Since then, Orioles have fans have been saying, “There’s always next year.”
Now the communications director at Calvert Hall Heidrick takes his children, Molly, 7, and Ben, 4, to Orioles games. They attend Immaculate Heart of Mary School in Baynesville and are learning the names of their favorite players. Doug hopes his children will have their own championship memory.
“You obviously would love to see them be better,” he said of the Orioles. “I don’t think the Orioles want to lose. You see how the Ravens are. It would great for the city of Baltimore to have two major sports teams be successful.”
Bailey, the Calvert Hall English teacher, will be at Camden Yards April 4 for the home opener. If things turn sour again this season, you won’t catch Bailey praying for his team.
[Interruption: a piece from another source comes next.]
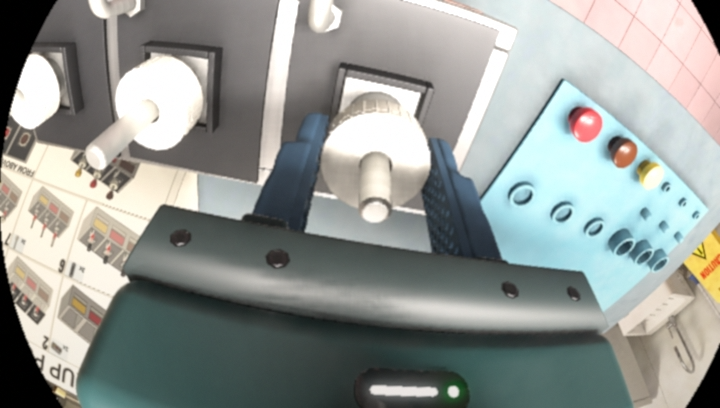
“God has more important things to do than worry about whether the Orioles win or lose,” he said. “But, let’s not forget, Jesus always reached out to the underdogs, the people most ignored by society, those people most cast off and hated. Doesn’t that seem to suggest that Jesus would be an Orioles fan?”
No matter how tough it gets, Bailey is an Orange-and-Black true believer.
“I come back again and again because one day, hopefully sooner rather than later, this is a team that will turn things around,” he said. “This is a city that is desperately trying to love its baseball team again, and when the pieces come together and the team takes that wild ride through the playoffs, I want to sit in those stands and know with pride that I was with them through it all.”